Rashidan District is a new district in Ghazni province, Afghanistan; it was created from the larger Jaghatu district.

==Administration==
The capital appears to be Rashidan, a new township near Hussain Khel and Qulgina.
== Education ==
After 2001 when Taliban fled the country, most of people sent their children to schools and universities. Rashidan district has two high school (Hussain Khil High school) and (Shahid Mohammad Azim High School) and around four secondary schools, which are located at different spots of the district. Shahid Mohammad Azim high school is located in Hussainkhel village near to the Rashidan district building.
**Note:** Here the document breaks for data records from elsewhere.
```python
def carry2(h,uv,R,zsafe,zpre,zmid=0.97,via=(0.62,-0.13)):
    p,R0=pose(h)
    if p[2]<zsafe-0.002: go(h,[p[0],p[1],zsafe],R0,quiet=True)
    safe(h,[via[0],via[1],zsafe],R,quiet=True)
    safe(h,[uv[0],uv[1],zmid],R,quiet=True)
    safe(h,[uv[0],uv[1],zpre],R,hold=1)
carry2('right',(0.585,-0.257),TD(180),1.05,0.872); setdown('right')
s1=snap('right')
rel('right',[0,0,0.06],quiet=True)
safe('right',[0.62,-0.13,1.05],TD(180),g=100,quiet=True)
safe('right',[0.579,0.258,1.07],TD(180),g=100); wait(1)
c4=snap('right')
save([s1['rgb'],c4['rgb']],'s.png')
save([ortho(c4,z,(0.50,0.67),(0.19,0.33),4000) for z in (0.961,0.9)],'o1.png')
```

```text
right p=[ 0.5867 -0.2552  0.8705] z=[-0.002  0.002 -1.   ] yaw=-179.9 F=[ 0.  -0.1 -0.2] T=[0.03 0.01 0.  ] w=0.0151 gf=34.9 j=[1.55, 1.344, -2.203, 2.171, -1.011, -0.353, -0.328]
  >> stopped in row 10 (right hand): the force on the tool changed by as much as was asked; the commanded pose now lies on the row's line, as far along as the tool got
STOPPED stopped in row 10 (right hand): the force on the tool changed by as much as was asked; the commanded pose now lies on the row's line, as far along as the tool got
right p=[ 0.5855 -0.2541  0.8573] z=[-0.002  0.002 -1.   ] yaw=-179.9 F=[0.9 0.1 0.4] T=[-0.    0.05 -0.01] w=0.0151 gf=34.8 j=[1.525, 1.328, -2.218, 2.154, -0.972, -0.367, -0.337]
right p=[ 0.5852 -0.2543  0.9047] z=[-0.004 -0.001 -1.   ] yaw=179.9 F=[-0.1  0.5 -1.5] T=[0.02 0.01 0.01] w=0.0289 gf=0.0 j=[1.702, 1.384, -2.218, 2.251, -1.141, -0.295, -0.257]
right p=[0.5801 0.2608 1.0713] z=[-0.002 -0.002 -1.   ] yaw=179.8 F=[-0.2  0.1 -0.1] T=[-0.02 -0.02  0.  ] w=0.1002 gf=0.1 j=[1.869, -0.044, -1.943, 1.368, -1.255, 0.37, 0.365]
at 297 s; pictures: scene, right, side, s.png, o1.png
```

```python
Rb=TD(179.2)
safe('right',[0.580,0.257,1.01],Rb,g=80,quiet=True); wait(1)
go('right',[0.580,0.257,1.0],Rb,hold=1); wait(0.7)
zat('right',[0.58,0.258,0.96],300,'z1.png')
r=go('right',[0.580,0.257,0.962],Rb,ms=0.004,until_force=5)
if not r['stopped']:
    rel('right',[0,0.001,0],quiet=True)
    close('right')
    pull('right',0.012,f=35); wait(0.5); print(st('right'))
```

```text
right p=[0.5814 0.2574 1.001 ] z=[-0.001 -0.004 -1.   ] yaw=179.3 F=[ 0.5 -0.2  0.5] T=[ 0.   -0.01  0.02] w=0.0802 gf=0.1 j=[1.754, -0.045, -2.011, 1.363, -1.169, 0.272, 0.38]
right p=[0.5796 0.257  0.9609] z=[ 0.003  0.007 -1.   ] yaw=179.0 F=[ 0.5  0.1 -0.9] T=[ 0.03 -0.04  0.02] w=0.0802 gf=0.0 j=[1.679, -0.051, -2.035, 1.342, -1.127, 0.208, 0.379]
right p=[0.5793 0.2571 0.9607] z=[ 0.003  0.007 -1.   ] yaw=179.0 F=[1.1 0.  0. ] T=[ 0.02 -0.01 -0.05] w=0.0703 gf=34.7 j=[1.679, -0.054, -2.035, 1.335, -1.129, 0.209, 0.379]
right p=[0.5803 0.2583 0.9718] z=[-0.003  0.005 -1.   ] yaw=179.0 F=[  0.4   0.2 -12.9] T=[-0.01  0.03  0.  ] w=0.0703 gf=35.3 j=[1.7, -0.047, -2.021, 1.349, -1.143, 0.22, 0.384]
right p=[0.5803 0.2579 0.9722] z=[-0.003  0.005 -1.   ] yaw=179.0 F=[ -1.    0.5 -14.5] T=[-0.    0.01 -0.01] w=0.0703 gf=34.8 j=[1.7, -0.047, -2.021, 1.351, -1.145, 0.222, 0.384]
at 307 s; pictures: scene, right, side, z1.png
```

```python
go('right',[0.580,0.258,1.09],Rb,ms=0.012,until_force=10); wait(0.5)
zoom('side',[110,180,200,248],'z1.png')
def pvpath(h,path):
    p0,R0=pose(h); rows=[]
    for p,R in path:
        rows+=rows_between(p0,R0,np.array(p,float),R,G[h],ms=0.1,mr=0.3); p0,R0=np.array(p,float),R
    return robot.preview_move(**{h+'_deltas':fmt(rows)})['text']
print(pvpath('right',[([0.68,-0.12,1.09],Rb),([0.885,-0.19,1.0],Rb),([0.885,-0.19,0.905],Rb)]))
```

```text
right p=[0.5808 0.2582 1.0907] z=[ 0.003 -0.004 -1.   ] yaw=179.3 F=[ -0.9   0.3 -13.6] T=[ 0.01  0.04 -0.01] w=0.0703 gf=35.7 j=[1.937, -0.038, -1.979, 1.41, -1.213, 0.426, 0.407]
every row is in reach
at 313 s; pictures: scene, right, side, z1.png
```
Another significant person from Rashidan is Khalilullah Hotak, who served as Chief of Staff for the former President of Afghanistan, Professor Burhanuddin Rabani and head of the National Directorate of Security in many provinces. Hotak currently resides in Sweden.
Many more are holding bachelor's degrees in different fields and are currently employed by the government of Afghanistan.

==Demographics==
22,280 people are living in the villages of the district, with 96% of them Pashtun and 4% Hazara.

==Water Shortage==
The continuing drought is the main problem of the district. In 2002, only 6% of arable land was farmed. The lack of water make people leave their villages and go to other districts or abroad. In latest years with increase in the winter snowfalls the water level in this district has increased.

==Trade and Commerce==
People of this district are mostly engaged in agriculture, carpentry, and construction. Some people leave the district in summers and go to neighboring cities and outside of the country mostly Iran and Pakistan as labors and foremen.